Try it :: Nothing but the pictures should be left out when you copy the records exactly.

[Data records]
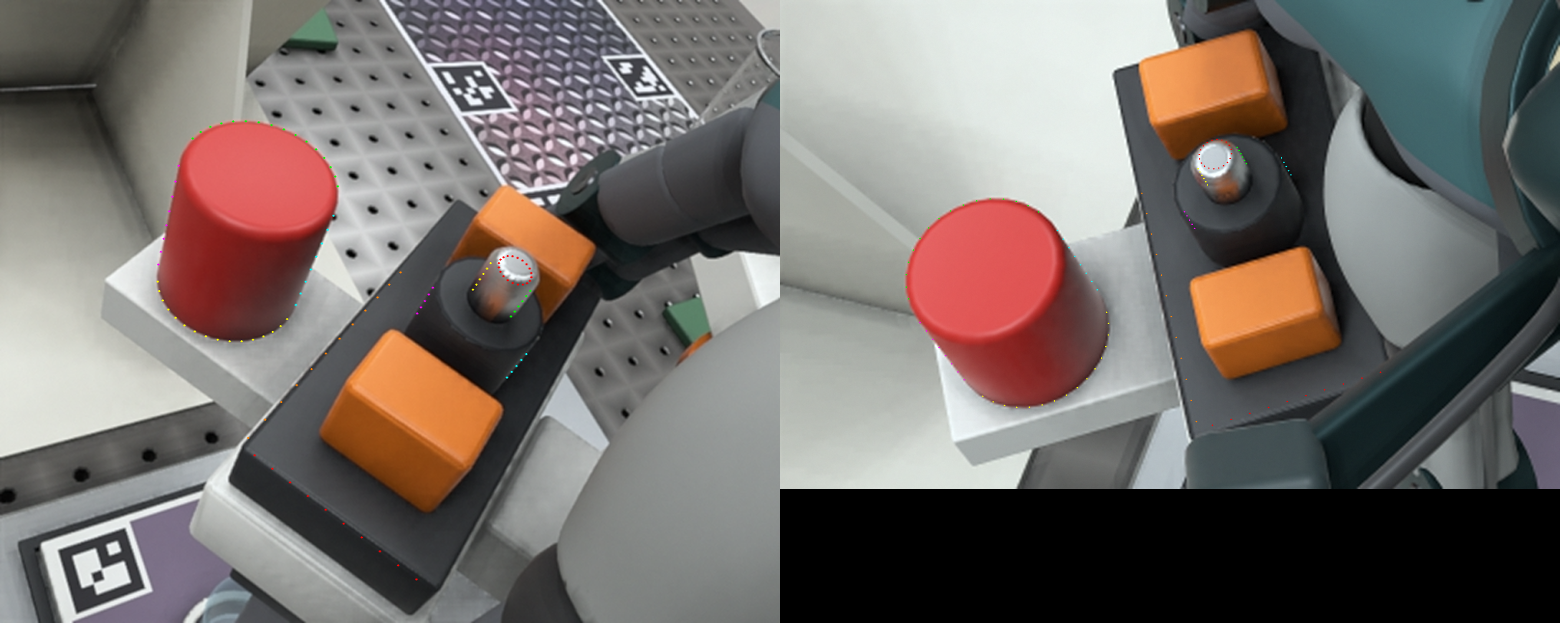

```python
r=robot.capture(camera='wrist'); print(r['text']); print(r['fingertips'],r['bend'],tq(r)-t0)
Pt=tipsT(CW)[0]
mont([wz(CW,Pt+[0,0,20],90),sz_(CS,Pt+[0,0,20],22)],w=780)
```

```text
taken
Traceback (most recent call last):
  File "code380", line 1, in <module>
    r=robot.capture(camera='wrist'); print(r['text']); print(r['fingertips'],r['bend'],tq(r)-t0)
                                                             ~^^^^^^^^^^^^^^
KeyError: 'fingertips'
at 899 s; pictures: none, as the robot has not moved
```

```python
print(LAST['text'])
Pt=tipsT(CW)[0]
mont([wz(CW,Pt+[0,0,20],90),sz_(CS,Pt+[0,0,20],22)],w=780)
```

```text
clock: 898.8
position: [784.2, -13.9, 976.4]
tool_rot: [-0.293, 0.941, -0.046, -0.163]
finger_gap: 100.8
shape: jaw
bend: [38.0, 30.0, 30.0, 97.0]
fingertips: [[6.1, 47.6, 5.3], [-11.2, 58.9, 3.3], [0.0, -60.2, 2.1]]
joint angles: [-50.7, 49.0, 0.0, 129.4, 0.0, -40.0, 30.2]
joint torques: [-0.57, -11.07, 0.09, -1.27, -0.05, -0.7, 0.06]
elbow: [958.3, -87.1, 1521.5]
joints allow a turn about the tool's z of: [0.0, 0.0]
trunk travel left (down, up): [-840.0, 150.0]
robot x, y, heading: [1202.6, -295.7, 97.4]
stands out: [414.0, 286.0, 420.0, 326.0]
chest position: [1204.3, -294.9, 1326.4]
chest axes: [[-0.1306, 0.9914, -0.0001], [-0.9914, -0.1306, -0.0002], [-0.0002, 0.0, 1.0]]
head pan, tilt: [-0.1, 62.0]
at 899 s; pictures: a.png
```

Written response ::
```python
r=robot.capture(camera='wrist'); print(r['text']); print(r['fingertips'],r['bend'],tq(r)-t0)
Pt=tipsT(CW)[0]
mont([wz(CW,Pt+[0,0,20],90),sz_(CS,Pt+[0,0,20],22)],w=780)
```

```text
taken
Traceback (most recent call last):
  File "code380", line 1, in <module>
    r=robot.capture(camera='wrist'); print(r['text']); print(r['fingertips'],r['bend'],tq(r)-t0)
                                                             ~^^^^^^^^^^^^^^
KeyError: 'fingertips'
at 899 s; pictures: none, as the robot has not moved
```

```python
print(LAST['text'])
Pt=tipsT(CW)[0]
mont([wz(CW,Pt+[0,0,20],90),sz_(CS,Pt+[0,0,20],22)],w=780)
```

```text
clock: 898.8
position: [784.2, -13.9, 976.4]
tool_rot: [-0.293, 0.941, -0.046, -0.163]
finger_gap: 100.8
shape: jaw
bend: [38.0, 30.0, 30.0, 97.0]
fingertips: [[6.1, 47.6, 5.3], [-11.2, 58.9, 3.3], [0.0, -60.2, 2.1]]
joint angles: [-50.7, 49.0, 0.0, 129.4, 0.0, -40.0, 30.2]
joint torques: [-0.57, -11.07, 0.09, -1.27, -0.05, -0.7, 0.06]
elbow: [958.3, -87.1, 1521.5]
joints allow a turn about the tool's z of: [0.0, 0.0]
trunk travel left (down, up): [-840.0, 150.0]
robot x, y, heading: [1202.6, -295.7, 97.4]
stands out: [414.0, 286.0, 420.0, 326.0]
chest position: [1204.3, -294.9, 1326.4]
chest axes: [[-0.1306, 0.9914, -0.0001], [-0.9914, -0.1306, -0.0002], [-0.0002, 0.0, 1.0]]
head pan, tilt: [-0.1, 62.0]
at 899 s; pictures: a.png
```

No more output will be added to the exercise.